Sramana Mitra: Let’s start by introducing our audience to yourself. Talk a bit about your background and also about Great North Labs.
Robert Weber: I live in the suburbs of Minneapolis, Minnesota. I just turned 40 years old. I started building my first software company as a teenager in the mid-90s. I successfully bootstrapped a company that became known as NativeX.
At our peak in 2012, my brother Ryan and I achieved $70 million in revenue. The only money we raised was a small $20,000 angel round back in 2000. We learned a thing or two about resiliency while going through recession, which is relevant today. When we had our first exit event at age 25, my brother and I formed a family office.

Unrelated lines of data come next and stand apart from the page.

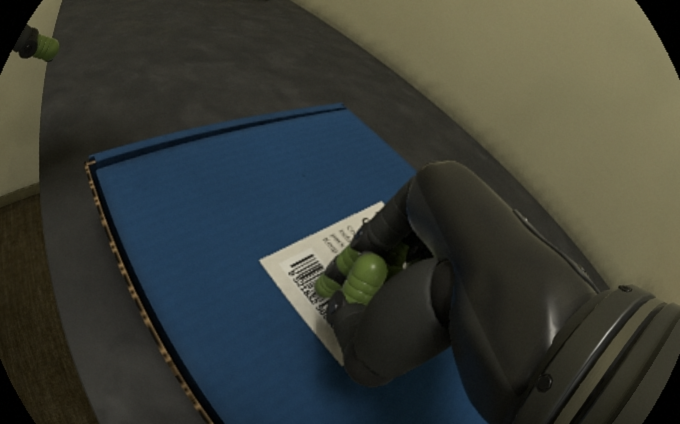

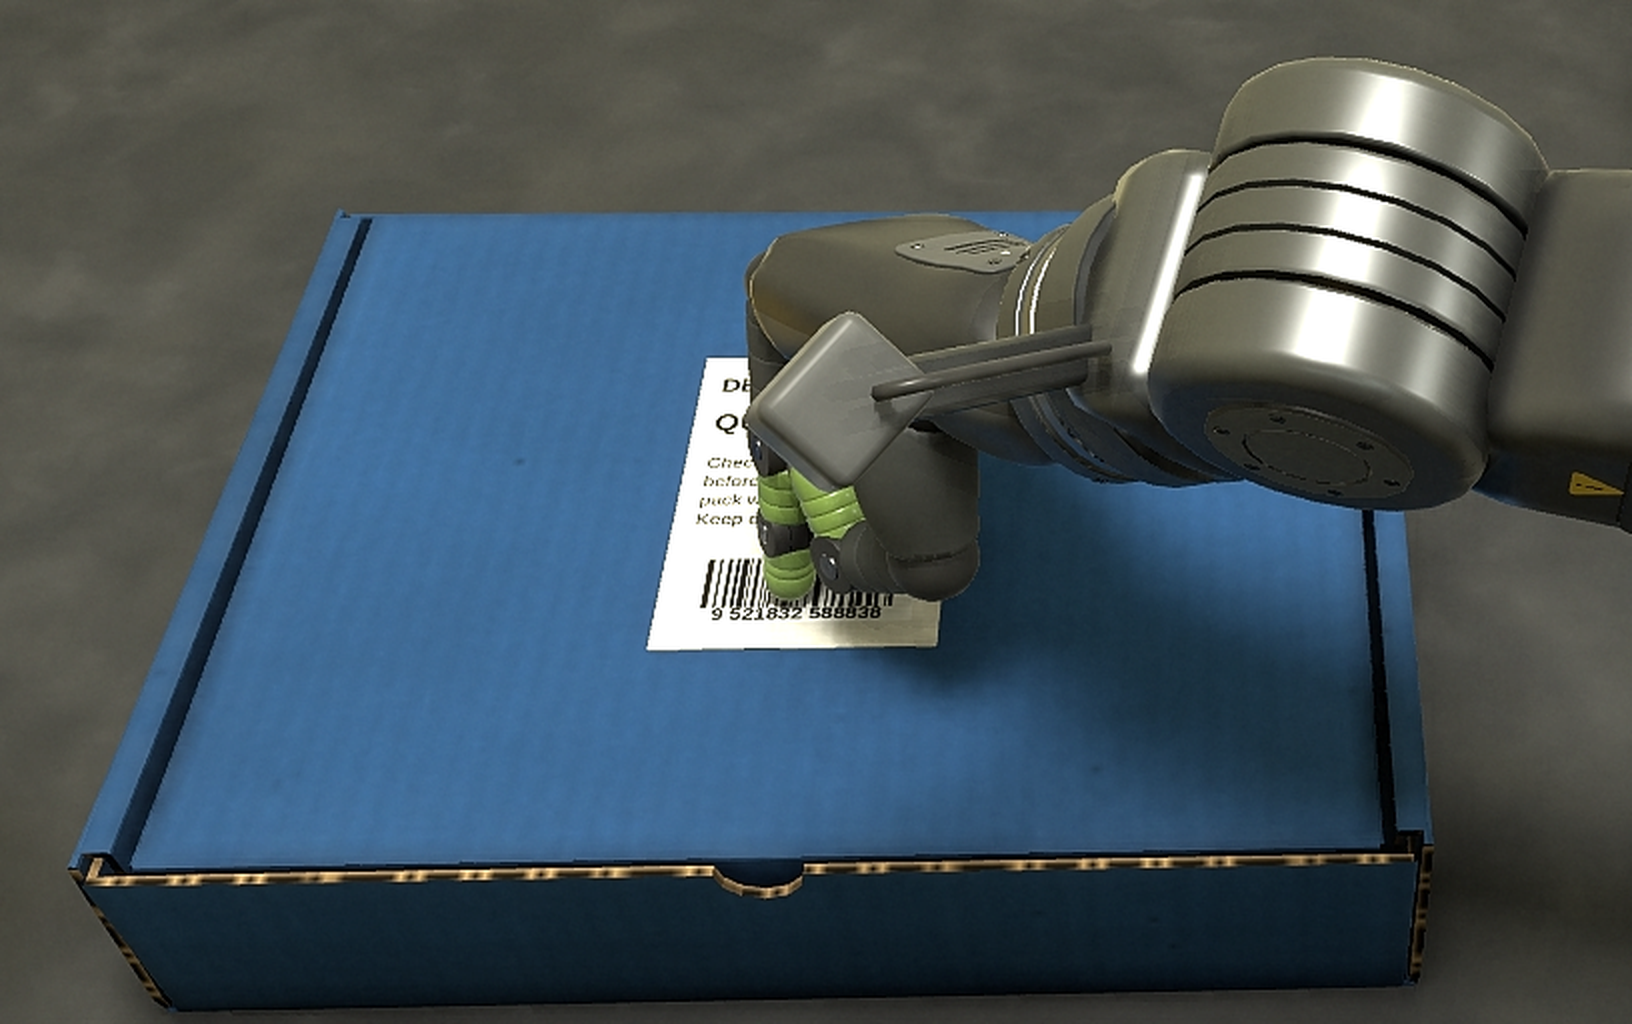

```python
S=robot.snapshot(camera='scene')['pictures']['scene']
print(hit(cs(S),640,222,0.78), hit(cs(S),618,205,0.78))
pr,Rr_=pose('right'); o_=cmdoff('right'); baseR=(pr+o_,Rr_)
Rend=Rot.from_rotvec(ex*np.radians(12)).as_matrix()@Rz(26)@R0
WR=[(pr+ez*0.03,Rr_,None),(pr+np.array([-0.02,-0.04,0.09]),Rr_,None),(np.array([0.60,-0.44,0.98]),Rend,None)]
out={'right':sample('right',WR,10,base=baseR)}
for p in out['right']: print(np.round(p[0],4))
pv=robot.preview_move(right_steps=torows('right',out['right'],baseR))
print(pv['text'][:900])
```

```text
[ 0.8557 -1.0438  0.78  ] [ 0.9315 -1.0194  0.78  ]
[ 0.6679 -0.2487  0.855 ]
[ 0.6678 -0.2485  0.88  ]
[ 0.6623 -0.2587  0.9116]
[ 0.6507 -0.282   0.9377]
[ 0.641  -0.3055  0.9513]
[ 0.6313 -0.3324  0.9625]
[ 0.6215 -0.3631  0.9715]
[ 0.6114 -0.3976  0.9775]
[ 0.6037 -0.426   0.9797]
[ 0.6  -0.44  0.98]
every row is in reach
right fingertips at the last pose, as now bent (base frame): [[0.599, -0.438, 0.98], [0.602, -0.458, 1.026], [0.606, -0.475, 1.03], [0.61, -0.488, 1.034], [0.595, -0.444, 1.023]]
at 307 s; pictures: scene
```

We began making investments in local regional tech entrepreneurs. Once we exit our last operating business, we decided to launch our debut fund, Great North Labs, with partners. This was three years ago. We had $23.7 million in debut funds. We focused on investing in startups that are headquartered in Minnesota across the great lakes and upper Midwest region of the US.
We tend to invest in startups during their seed rounds with a size ranging from $250,000 to $1 million. We occasionally invest in full-on series A and B rounds.
Sramana Mitra: Talk a bit about what kind of company you like to invest in.
Robert Weber: We invest in technology and technology-enabled service companies. We are open-minded. I had some experience in B2C as well as B2B so we’ll invest in both. The most common business model that we tend to see is enterprise SaaS throughout the marketplaces. Once in a while, we also invest in consumer or social.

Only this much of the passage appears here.